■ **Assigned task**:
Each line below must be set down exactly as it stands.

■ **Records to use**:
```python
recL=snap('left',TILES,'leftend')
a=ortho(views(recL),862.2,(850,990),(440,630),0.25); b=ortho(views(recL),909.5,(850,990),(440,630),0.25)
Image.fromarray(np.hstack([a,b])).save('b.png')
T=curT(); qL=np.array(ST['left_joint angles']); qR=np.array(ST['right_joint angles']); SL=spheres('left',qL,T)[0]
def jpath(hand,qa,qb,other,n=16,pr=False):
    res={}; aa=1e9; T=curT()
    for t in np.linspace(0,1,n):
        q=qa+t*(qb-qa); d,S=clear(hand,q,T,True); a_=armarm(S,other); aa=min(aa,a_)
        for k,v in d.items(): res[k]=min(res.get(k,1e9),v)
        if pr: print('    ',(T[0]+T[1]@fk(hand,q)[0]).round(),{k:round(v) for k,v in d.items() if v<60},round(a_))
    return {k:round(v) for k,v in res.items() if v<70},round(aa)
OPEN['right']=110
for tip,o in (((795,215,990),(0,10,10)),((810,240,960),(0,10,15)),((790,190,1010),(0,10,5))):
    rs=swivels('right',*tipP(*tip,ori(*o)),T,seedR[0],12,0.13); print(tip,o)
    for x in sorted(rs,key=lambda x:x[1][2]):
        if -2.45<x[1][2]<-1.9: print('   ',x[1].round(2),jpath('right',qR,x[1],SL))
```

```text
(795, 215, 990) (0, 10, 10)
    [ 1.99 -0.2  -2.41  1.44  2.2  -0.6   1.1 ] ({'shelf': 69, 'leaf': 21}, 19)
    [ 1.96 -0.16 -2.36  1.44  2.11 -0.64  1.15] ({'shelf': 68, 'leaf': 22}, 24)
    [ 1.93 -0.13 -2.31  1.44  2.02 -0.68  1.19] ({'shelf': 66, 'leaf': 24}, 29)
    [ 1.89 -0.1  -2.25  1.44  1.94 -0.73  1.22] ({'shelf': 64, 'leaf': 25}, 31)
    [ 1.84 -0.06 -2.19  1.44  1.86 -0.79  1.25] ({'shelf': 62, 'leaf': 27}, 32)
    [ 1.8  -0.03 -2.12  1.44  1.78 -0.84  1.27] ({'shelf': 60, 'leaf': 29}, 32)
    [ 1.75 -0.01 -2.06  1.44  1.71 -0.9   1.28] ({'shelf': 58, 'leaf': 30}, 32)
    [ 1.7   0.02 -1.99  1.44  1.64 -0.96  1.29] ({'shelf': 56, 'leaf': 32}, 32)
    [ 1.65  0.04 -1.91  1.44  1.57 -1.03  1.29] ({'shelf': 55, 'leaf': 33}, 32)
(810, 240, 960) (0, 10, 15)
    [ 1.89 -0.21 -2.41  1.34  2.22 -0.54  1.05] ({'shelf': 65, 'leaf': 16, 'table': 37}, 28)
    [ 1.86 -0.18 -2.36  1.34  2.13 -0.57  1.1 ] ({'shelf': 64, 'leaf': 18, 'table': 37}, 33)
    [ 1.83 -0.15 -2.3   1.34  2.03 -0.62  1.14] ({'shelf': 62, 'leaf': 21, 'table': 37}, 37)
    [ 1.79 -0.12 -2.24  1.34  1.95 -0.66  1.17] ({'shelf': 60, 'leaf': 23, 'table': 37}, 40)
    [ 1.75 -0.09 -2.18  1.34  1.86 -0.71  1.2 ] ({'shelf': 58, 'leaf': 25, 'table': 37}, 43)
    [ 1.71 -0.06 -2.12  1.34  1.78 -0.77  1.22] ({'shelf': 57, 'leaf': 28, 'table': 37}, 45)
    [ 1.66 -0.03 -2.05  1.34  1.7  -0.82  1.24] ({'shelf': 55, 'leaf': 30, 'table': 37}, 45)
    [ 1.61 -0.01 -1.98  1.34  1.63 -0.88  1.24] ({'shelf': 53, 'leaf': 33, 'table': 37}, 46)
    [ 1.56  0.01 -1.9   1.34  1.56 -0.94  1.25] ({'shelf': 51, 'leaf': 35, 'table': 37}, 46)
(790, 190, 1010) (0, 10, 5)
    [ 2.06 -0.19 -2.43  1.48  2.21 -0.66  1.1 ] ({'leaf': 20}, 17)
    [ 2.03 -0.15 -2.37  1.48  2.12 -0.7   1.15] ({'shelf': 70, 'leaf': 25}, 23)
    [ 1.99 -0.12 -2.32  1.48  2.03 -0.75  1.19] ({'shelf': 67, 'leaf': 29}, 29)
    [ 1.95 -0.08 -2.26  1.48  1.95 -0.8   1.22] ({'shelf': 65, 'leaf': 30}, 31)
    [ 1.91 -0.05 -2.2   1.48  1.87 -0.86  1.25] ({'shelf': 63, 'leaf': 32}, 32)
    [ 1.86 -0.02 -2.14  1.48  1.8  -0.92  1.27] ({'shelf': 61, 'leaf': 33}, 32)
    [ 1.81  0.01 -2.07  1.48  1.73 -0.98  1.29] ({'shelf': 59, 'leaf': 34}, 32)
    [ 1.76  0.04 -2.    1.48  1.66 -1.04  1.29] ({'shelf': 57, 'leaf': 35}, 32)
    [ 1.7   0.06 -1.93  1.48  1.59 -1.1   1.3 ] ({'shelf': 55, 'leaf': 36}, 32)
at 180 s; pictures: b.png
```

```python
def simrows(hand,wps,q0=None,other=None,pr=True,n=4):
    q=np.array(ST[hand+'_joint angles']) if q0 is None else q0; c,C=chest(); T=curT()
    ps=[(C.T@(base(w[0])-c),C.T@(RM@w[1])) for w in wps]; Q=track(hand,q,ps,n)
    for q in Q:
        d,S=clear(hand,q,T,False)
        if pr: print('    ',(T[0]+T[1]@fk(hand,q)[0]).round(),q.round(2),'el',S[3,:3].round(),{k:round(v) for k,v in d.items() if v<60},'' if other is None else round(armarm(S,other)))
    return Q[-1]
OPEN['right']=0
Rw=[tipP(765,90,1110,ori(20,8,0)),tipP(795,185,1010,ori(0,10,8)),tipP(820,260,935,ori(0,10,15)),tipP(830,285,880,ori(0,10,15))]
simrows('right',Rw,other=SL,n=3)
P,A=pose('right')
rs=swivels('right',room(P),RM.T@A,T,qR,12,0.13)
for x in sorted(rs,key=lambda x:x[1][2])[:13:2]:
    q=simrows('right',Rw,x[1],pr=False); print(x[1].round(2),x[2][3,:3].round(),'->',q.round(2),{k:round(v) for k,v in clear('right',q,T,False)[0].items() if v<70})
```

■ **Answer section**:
```python
recL=snap('left',TILES,'leftend')
a=ortho(views(recL),862.2,(850,990),(440,630),0.25); b=ortho(views(recL),909.5,(850,990),(440,630),0.25)
Image.fromarray(np.hstack([a,b])).save('b.png')
T=curT(); qL=np.array(ST['left_joint angles']); qR=np.array(ST['right_joint angles']); SL=spheres('left',qL,T)[0]
def jpath(hand,qa,qb,other,n=16,pr=False):
    res={}; aa=1e9; T=curT()
    for t in np.linspace(0,1,n):
        q=qa+t*(qb-qa); d,S=clear(hand,q,T,True); a_=armarm(S,other); aa=min(aa,a_)
        for k,v in d.items(): res[k]=min(res.get(k,1e9),v)
        if pr: print('    ',(T[0]+T[1]@fk(hand,q)[0]).round(),{k:round(v) for k,v in d.items() if v<60},round(a_))
    return {k:round(v) for k,v in res.items() if v<70},round(aa)
OPEN['right']=110
for tip,o in (((795,215,990),(0,10,10)),((810,240,960),(0,10,15)),((790,190,1010),(0,10,5))):
    rs=swivels('right',*tipP(*tip,ori(*o)),T,seedR[0],12,0.13); print(tip,o)
    for x in sorted(rs,key=lambda x:x[1][2]):
        if -2.45<x[1][2]<-1.9: print('   ',x[1].round(2),jpath('right',qR,x[1],SL))
```

```text
(795, 215, 990) (0, 10, 10)
    [ 1.99 -0.2  -2.41  1.44  2.2  -0.6   1.1 ] ({'shelf': 69, 'leaf': 21}, 19)
    [ 1.96 -0.16 -2.36  1.44  2.11 -0.64  1.15] ({'shelf': 68, 'leaf': 22}, 24)
    [ 1.93 -0.13 -2.31  1.44  2.02 -0.68  1.19] ({'shelf': 66, 'leaf': 24}, 29)
    [ 1.89 -0.1  -2.25  1.44  1.94 -0.73  1.22] ({'shelf': 64, 'leaf': 25}, 31)
    [ 1.84 -0.06 -2.19  1.44  1.86 -0.79  1.25] ({'shelf': 62, 'leaf': 27}, 32)
    [ 1.8  -0.03 -2.12  1.44  1.78 -0.84  1.27] ({'shelf': 60, 'leaf': 29}, 32)
    [ 1.75 -0.01 -2.06  1.44  1.71 -0.9   1.28] ({'shelf': 58, 'leaf': 30}, 32)
    [ 1.7   0.02 -1.99  1.44  1.64 -0.96  1.29] ({'shelf': 56, 'leaf': 32}, 32)
    [ 1.65  0.04 -1.91  1.44  1.57 -1.03  1.29] ({'shelf': 55, 'leaf': 33}, 32)
(810, 240, 960) (0, 10, 15)
    [ 1.89 -0.21 -2.41  1.34  2.22 -0.54  1.05] ({'shelf': 65, 'leaf': 16, 'table': 37}, 28)
    [ 1.86 -0.18 -2.36  1.34  2.13 -0.57  1.1 ] ({'shelf': 64, 'leaf': 18, 'table': 37}, 33)
    [ 1.83 -0.15 -2.3   1.34  2.03 -0.62  1.14] ({'shelf': 62, 'leaf': 21, 'table': 37}, 37)
    [ 1.79 -0.12 -2.24  1.34  1.95 -0.66  1.17] ({'shelf': 60, 'leaf': 23, 'table': 37}, 40)
    [ 1.75 -0.09 -2.18  1.34  1.86 -0.71  1.2 ] ({'shelf': 58, 'leaf': 25, 'table': 37}, 43)
    [ 1.71 -0.06 -2.12  1.34  1.78 -0.77  1.22] ({'shelf': 57, 'leaf': 28, 'table': 37}, 45)
    [ 1.66 -0.03 -2.05  1.34  1.7  -0.82  1.24] ({'shelf': 55, 'leaf': 30, 'table': 37}, 45)
    [ 1.61 -0.01 -1.98  1.34  1.63 -0.88  1.24] ({'shelf': 53, 'leaf': 33, 'table': 37}, 46)
    [ 1.56  0.01 -1.9   1.34  1.56 -0.94  1.25] ({'shelf': 51, 'leaf': 35, 'table': 37}, 46)
(790, 190, 1010) (0, 10, 5)
    [ 2.06 -0.19 -2.43  1.48  2.21 -0.66  1.1 ] ({'leaf': 20}, 17)
    [ 2.03 -0.15 -2.37  1.48  2.12 -0.7   1.15] ({'shelf': 70, 'leaf': 25}, 23)
    [ 1.99 -0.12 -2.32  1.48  2.03 -0.75  1.19] ({'shelf': 67, 'leaf': 29}, 29)
    [ 1.95 -0.08 -2.26  1.48  1.95 -0.8   1.22] ({'shelf': 65, 'leaf': 30}, 31)
    [ 1.91 -0.05 -2.2   1.48  1.87 -0.86  1.25] ({'shelf': 63, 'leaf': 32}, 32)
    [ 1.86 -0.02 -2.14  1.48  1.8  -0.92  1.27] ({'shelf': 61, 'leaf': 33}, 32)
    [ 1.81  0.01 -2.07  1.48  1.73 -0.98  1.29] ({'shelf': 59, 'leaf': 34}, 32)
    [ 1.76  0.04 -2.    1.48  1.66 -1.04  1.29] ({'shelf': 57, 'leaf': 35}, 32)
    [ 1.7   0.06 -1.93  1.48  1.59 -1.1   1.3 ] ({'shelf': 55, 'leaf': 36}, 32)
at 180 s; pictures: b.png
```

```python
def simrows(hand,wps,q0=None,other=None,pr=True,n=4):
    q=np.array(ST[hand+'_joint angles']) if q0 is None else q0; c,C=chest(); T=curT()
    ps=[(C.T@(base(w[0])-c),C.T@(RM@w[1])) for w in wps]; Q=track(hand,q,ps,n)
    for q in Q:
        d,S=clear(hand,q,T,False)
        if pr: print('    ',(T[0]+T[1]@fk(hand,q)[0]).round(),q.round(2),'el',S[3,:3].round(),{k:round(v) for k,v in d.items() if v<60},'' if other is None else round(armarm(S,other)))
    return Q[-1]
OPEN['right']=0
Rw=[tipP(765,90,1110,ori(20,8,0)),tipP(795,185,1010,ori(0,10,8)),tipP(820,260,935,ori(0,10,15)),tipP(830,285,880,ori(0,10,15))]
simrows('right',Rw,other=SL,n=3)
P,A=pose('right')
rs=swivels('right',room(P),RM.T@A,T,qR,12,0.13)
for x in sorted(rs,key=lambda x:x[1][2])[:13:2]:
    q=simrows('right',Rw,x[1],pr=False); print(x[1].round(2),x[2][3,:3].round(),'->',q.round(2),{k:round(v) for k,v in clear('right',q,T,False)[0].items() if v<70})
```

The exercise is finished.